What to submit and when:
Work in pairs
The goal of the lab is to explore Huffman encoding as a greedy algorithm.
Huffman encoding is an approach to data encoding that minimizes storage by assigning shorter codes to more frequent letters and longer codes to more frequent ones. The encoding is known as prefix-free which means that no letter code is a prefix of any other one. For instance, if the most frequent letter is encoded as 0 then no other letter code starts with 0. Thus decoding is unambiguous at every point. Huffman codes are described in section 16.3 (p. 428) in CLRS and on the wikipedia page https://en.wikipedia.org/wiki/Huffman_coding Huffman encoding is an optimal encoding (i.e. it produces the shortest encoding of 0s and 1s) for a text that follows the specified letter frequencies.

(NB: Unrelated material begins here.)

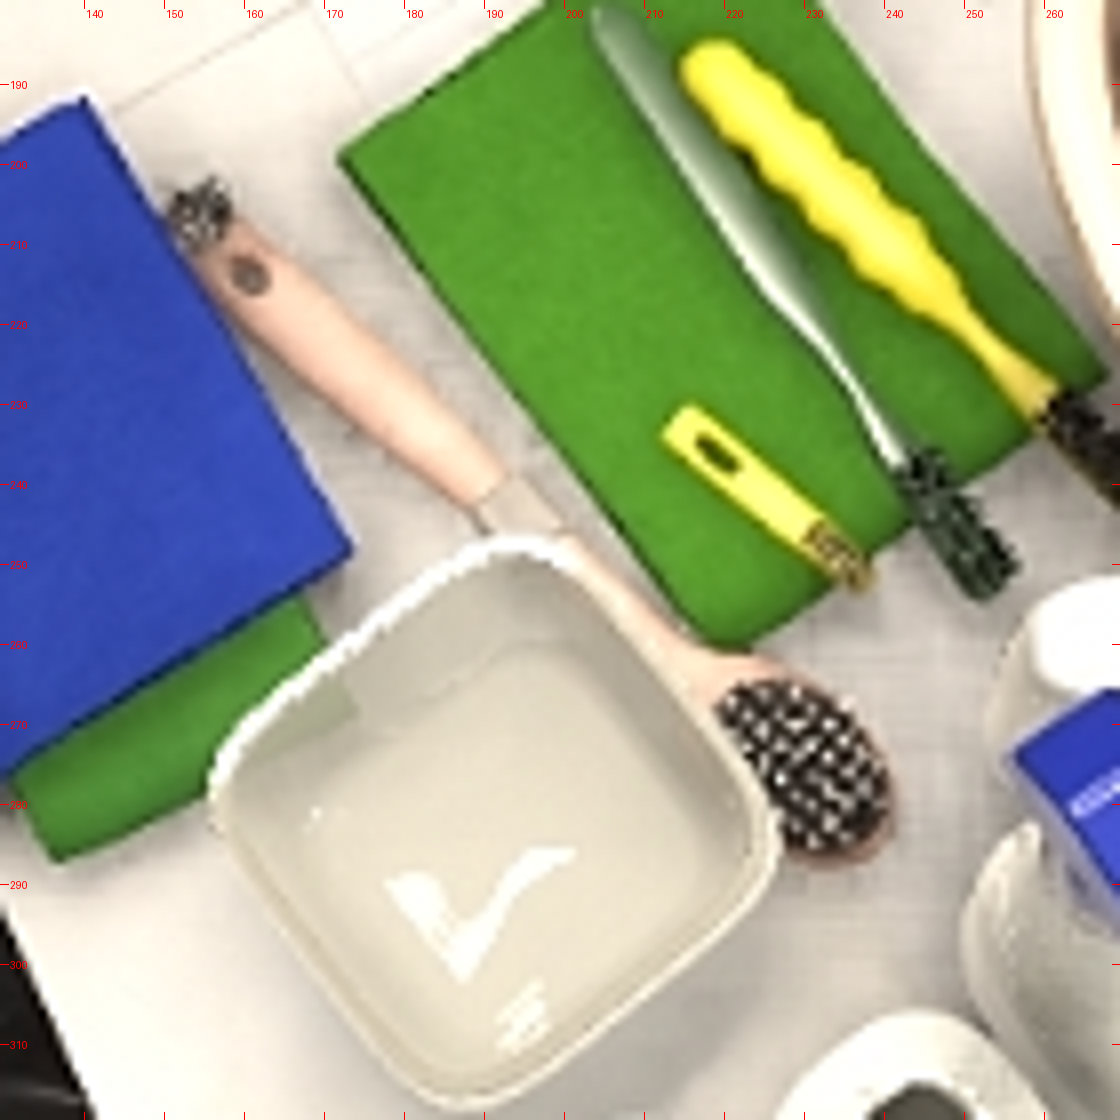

As an example, consider an alphabet of 5 letters with frequencies given below:
Letter: | a | b | c | d | e |
Frequency, %: | 51 | 22 | 15 | 7 | 5 |
The algorithms for finding Huffman code forms a binary tree in which nodes represent either a single letter or a combination of letters. Initially all letters are placed in a min-priority queue, where the key is the frequency. The algorithms proceeds by combining two nodes with the least frequencies into one that has the combined frequency, and adding it back into the queue. The process continues until there is only one combined node which is the root of the trree. Then each left branch in the tree is denoted by 0 and the right branch by 1. The codes for each letter are the paths to them in the tree.
The textbook or the compression section of the wikipedia page provide more details.
The encoding for the example above is:
Letter: | a | b | c | d | e |
Encoding: | 1 | 00 | 011 | 0101 | 0100 |
As an exercise, encode the strings ace
and add
according to the above encoding. Then decode the strings 101011
and 0010101
. Note how prefix-free encoding makes decoding easy.
Your goal is to write a program that reads in an alphabet with letter frequencies and produces Huffman codes for this letters. It then allows you to encode and decode texts in this alpahbet using the Huffman encoding you have constructed. More specifically:
a 51 b 22 c 15 d 7 e 5The frequences are assumed to be in decreasing order and add up to 100%. New line signals end of input.
e addWhere the first letter is "e" for "encode" and "d" for "decode", and the following word is what you would like to encode or decode. Spaces and other symbols outside the alphabet should be ignored.
When submitting your program, please explain what its eficiency is for finding Huffman codes (where n is the number of letters in the alphabet). Don't forget to include the efficiency of data structures that you are using, if any.